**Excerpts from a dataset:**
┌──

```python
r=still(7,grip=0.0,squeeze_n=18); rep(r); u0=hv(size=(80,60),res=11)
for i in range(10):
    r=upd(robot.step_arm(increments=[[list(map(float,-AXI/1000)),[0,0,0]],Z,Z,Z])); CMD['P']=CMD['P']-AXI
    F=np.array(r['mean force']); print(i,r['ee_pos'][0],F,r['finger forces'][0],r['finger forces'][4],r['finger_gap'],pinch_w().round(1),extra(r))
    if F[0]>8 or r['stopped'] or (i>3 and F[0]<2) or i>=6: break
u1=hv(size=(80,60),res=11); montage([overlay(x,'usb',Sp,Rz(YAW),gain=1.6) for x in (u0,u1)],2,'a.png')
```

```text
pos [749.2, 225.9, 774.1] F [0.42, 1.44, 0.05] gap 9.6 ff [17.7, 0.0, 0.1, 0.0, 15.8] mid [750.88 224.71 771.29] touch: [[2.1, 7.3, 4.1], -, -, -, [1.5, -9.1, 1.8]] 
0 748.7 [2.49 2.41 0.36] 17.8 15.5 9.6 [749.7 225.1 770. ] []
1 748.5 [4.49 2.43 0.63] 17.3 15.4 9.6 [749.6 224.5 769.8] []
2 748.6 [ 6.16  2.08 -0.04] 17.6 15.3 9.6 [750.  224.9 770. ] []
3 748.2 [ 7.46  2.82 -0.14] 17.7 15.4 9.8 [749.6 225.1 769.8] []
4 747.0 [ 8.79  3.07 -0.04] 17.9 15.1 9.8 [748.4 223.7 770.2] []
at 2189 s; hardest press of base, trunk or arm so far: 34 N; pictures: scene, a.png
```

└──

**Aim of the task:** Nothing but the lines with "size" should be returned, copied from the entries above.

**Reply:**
r=still(7,grip=0.0,squeeze_n=18); rep(r); u0=hv(size=(80,60),res=11)
u1=hv(size=(80,60),res=11); montage([overlay(x,'usb',Sp,Rz(YAW),gain=1.6) for x in (u0,u1)],2,'a.png')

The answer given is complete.